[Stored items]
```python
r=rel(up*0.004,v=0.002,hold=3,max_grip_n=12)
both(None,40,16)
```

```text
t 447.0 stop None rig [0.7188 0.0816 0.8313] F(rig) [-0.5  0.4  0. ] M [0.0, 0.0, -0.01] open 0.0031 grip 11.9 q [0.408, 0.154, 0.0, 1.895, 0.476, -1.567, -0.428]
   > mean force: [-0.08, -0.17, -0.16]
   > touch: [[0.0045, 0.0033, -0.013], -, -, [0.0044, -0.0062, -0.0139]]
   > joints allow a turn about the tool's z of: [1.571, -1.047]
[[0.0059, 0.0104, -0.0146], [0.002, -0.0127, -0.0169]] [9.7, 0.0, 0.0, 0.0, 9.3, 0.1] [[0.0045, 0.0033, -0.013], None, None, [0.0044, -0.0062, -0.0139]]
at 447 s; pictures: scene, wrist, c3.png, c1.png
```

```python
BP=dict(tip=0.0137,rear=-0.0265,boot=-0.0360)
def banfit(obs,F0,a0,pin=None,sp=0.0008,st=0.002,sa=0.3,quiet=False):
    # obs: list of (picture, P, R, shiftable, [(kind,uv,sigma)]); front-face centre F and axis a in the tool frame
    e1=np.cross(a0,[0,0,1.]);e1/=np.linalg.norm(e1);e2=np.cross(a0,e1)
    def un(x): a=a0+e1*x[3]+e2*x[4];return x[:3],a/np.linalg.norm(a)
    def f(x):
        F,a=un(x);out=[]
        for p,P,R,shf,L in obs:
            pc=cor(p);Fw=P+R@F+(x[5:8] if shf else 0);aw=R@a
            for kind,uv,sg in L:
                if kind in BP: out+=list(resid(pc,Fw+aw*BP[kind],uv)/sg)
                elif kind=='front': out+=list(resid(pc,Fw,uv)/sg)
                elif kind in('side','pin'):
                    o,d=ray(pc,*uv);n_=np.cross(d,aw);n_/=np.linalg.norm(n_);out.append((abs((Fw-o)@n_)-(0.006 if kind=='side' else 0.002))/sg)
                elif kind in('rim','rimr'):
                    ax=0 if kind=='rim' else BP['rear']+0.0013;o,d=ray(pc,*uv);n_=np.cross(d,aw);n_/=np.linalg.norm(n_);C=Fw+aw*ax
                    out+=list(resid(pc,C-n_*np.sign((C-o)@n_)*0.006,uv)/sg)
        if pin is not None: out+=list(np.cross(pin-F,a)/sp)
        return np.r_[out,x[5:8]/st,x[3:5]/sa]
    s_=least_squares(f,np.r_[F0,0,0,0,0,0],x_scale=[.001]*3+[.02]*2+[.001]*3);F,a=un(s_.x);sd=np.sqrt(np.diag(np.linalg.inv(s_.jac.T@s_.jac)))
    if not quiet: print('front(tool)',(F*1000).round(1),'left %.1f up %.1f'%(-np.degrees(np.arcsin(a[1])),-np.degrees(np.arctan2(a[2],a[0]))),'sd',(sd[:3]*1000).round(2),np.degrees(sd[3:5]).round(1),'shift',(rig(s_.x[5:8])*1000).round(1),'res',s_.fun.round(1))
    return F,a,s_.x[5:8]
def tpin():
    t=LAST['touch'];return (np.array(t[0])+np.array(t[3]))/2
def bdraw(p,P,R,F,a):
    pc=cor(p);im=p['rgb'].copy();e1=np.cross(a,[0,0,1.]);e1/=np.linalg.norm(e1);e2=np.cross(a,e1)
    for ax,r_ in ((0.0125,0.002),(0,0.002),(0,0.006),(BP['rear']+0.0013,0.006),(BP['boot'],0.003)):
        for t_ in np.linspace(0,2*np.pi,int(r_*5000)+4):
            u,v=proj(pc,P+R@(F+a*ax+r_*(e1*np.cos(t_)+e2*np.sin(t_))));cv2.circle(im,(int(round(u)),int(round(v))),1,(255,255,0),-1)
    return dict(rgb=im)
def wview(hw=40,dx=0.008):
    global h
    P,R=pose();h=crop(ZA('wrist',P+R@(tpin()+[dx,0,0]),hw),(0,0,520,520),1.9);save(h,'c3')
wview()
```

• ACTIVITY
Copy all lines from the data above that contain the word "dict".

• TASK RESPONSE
BP=dict(tip=0.0137,rear=-0.0265,boot=-0.0360)
    return dict(rgb=im)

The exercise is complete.